Bureaucrats who have not been inside the walls of a K-12 classroom, since graduating from high school, want to measure teachers by how well their students fare on standardized tests. Some states are already firing teachers, based on this illogical system.
I would like to ask people like Education Secretary Arne Duncan, so-called reformers Michelle Rhee, Bill Gates and even President Obama how they measure teachers.
What I know is that a few weeks ago, a student walked into the cafeteria at Chardon High School in Ohio, pulled a gun and shot three students to death. In the aftermath, this proud, quiet town and all of the Greater Cleveland area mourned. Yet talk of testing and value-added continued.

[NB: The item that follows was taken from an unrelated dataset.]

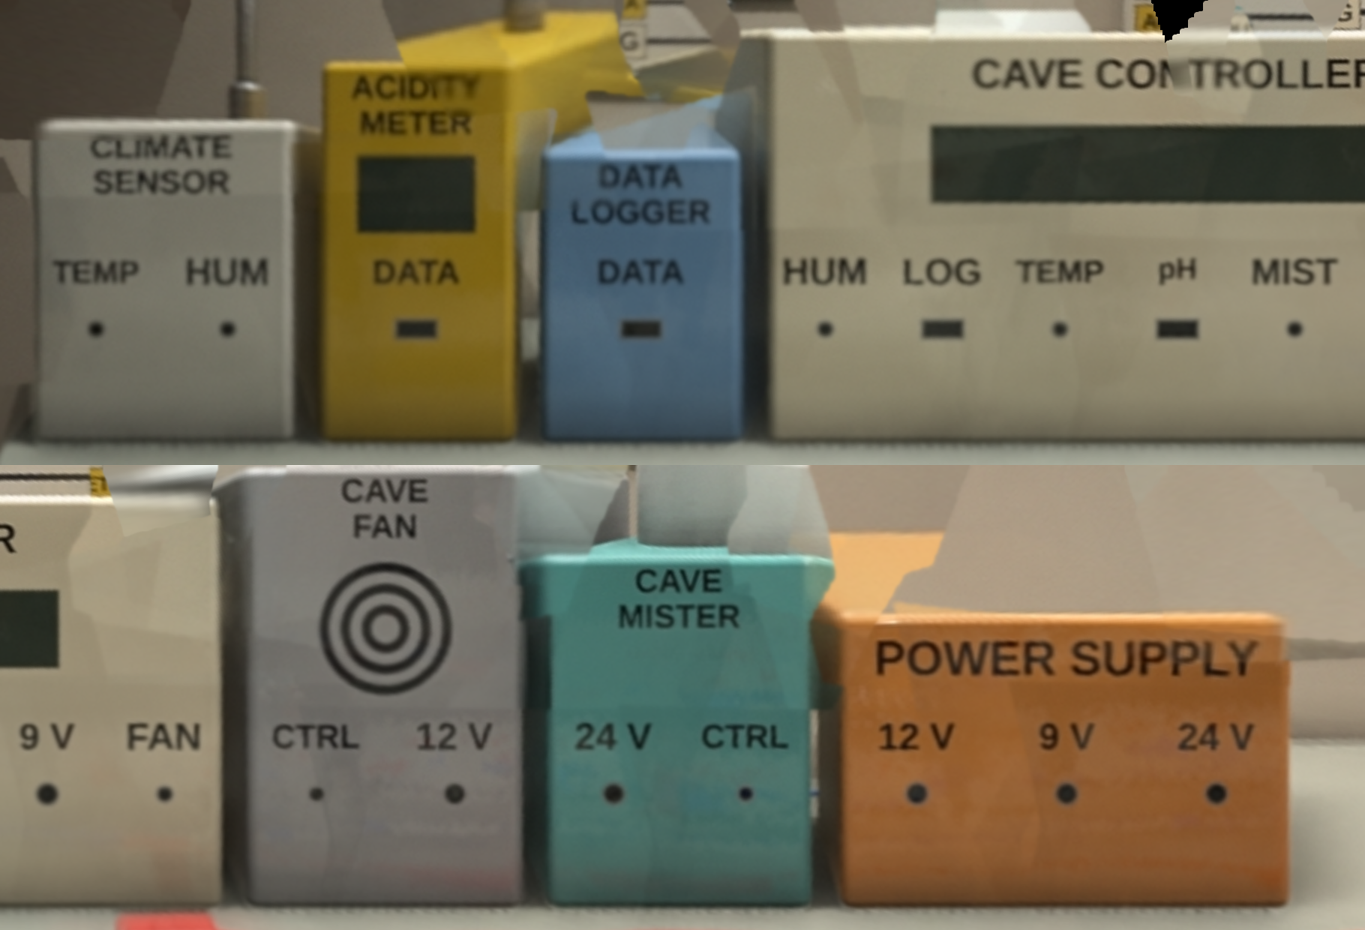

Students at my school, about 15 miles west of Chardon, wore the high school's colors and spoke somberly of the tragedy. The Cleveland Cavaliers paid tribute to the fallen students and their community at a home game that week. Chardon teachers tweeted about how proud they were of their students' courage, when they returned to school days later. Still, teachers and students planned for the test, so some bureaucrat can judge how much value has been added to learning.
And now, as I write about this unfathomable event, I weep awkwardly, considering what it all means. Yet my contemplation is interrupted by e-mails about the test and what we can do to get more students to pass -- to increase their value-added scores, whatever that means.
Later this school year, along with all Ohio students, Chardon kids will sit for this insidious test. Is it fair to hope that they'll be completely focused for 150 minutes? What if their minds drift to their slain friends? Will they wonder if anything so horrible could ever happen again? How important will math and science problems be on that day?
And if those students struggle on this crazy, one-day, all-or-nothing assessment, their teachers -- the ones who the Chardon students looked to first for support and protection in their greatest moment of need -- will also fail, according to Obama, Duncan and their sad rating system.
When that time arrives, what I'd like to know is how does the value-added system measure death?